Structural properties of the Brain-Score Vision benchmark suite

Four findings.

§1. The dominant axis of cross-model variance separates forward measures (PLS, ridge, classification accuracy, behavioral consistency) from reverse measures (reverse-PLS, RDM, single-unit tuning fidelity), cutting across the neural/behavioral split. The positive pole tracks ImageNet top-1; the negative pole dissociates from it. We read this axis as recall vs precision.

§2. Scoring metric is the largest single predictor of pairwise benchmark agreement under partial-correlation control, only modestly above brain region and benchmark family. Most of the variance in agreement between any two benchmarks is not explained by metadata at all.

§3. Conventional Brain-Score HIER scores fall as the suite expands. The 2022-era top performers maintain high completeness on the post-2024 benchmarks but are surpassed on those benchmarks by more recent submissions; the drop reflects measured performance, not coverage gaps.

§4. A single-threshold filter on a 15-benchmark panel (chosen by §1 PC1 + §2 metric diversity) and calibrated only on the pre-2024 cohort retains 100% of true Q1 (41/41) and 95% of true Q2 (41/43) of the 2024+ holdout, with sensitivity 97.6% (95% CI [93.4, 100.0]) and specificity 69.9% (95% CI [60.9, 77.8]).

0   The leaderboard data, in 60 seconds

The Brain-Score Vision leaderboard scores 524 public models against 99 benchmarks, producing a 524 × 99 matrix. Each cell is in one of three states:

• SCORED (57%): the model was evaluated and produced a numeric score.
• FAILED (10%): the model was evaluated but the scoring step produced no number (crash, missing output, etc.).
• NEVER (33%): the model was never evaluated on that benchmark.

The HIER score visible on the public leaderboard is a recursive equal-weight average over the benchmark tree where both FAILED and NEVER count as zero at the leaf. A benchmark the model was never given the chance to run is therefore treated the same as one it tried and failed. Throughout this analysis we also report HIER_attempted, which uses the same tree-mean but skips NEVER cells from the parent average (FAILED still contributes zero). The two agree when coverage is uniform and diverge when it isn't; that divergence is the central observation of Section 3.

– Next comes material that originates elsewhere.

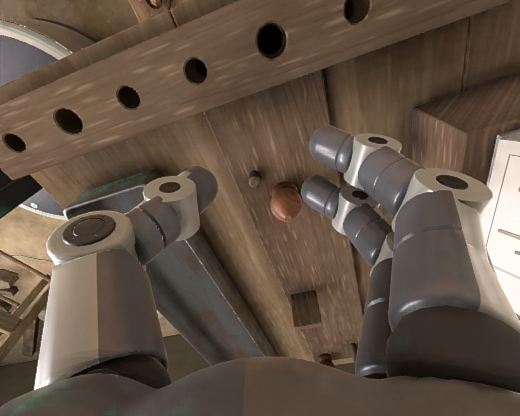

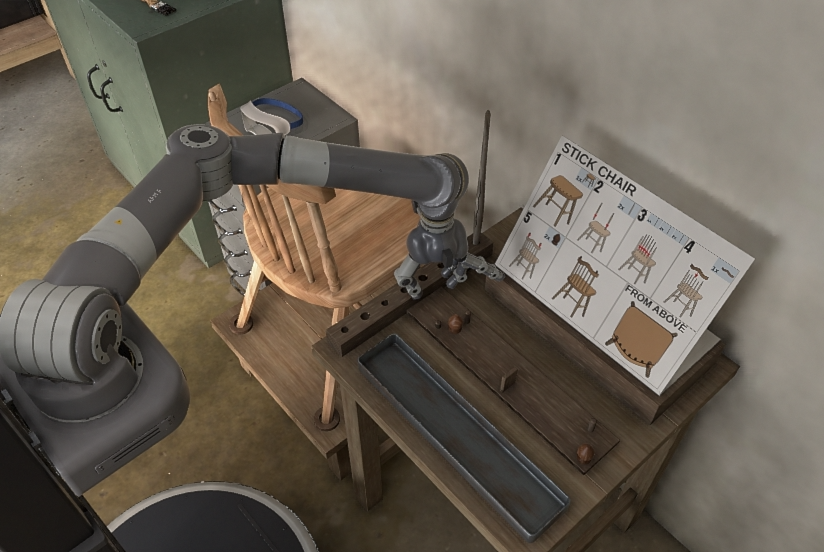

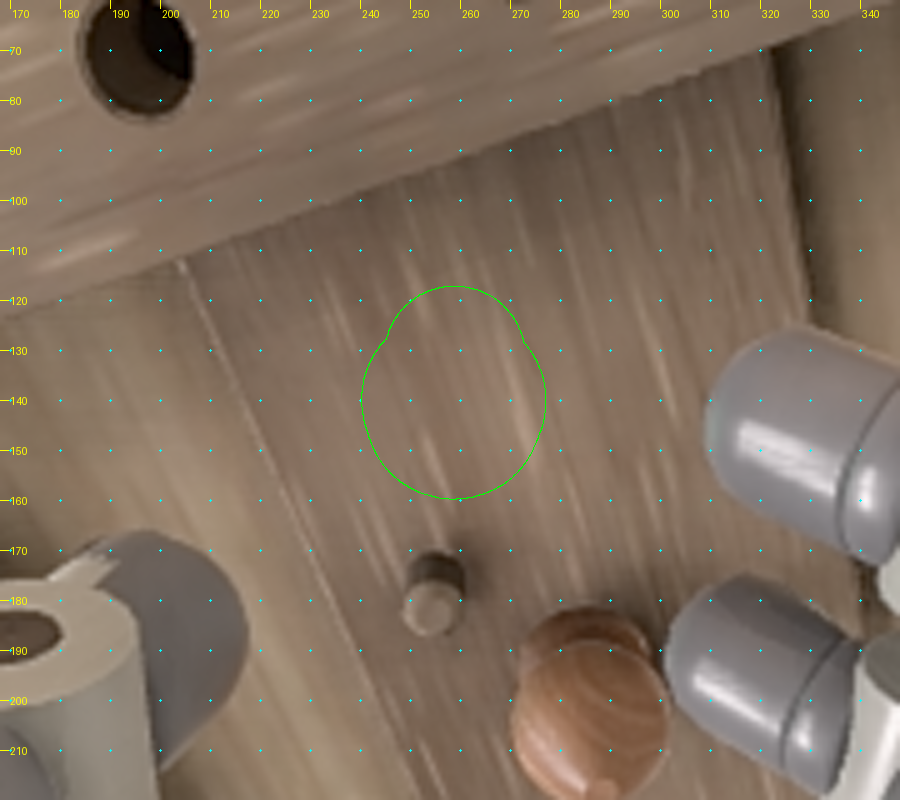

Two analytic cohorts are used. The structural cohort (105 models with ≥ 0.90 effective coverage on all 99 benchmarks) is used wherever pairwise covariance needs uniform coverage: PCA, region correlations, sibling agreement. The ranking cohort (253 models with ≥ 0.90 coverage on the 81 pre-2024 benchmarks) is used for ranking and quartile analyses, where requiring coverage on the 18 post-2024 additions would bias the cohort toward already-popular models.

1   The dominant axis of cross-model variance cuts across the neural/behavioral split

Principal-components analysis of the structural cohort matrix (105 models × 99 benchmarks, column-standardized, FAILED → 0, NEVER → column-mean impute) identifies 5–10 components by parallel analysis. PC1 alone captures 27% of standardized variance, more than the sum of the next three components. Its loadings do not align with the neural/behavioral partition that organizes the HIER tree.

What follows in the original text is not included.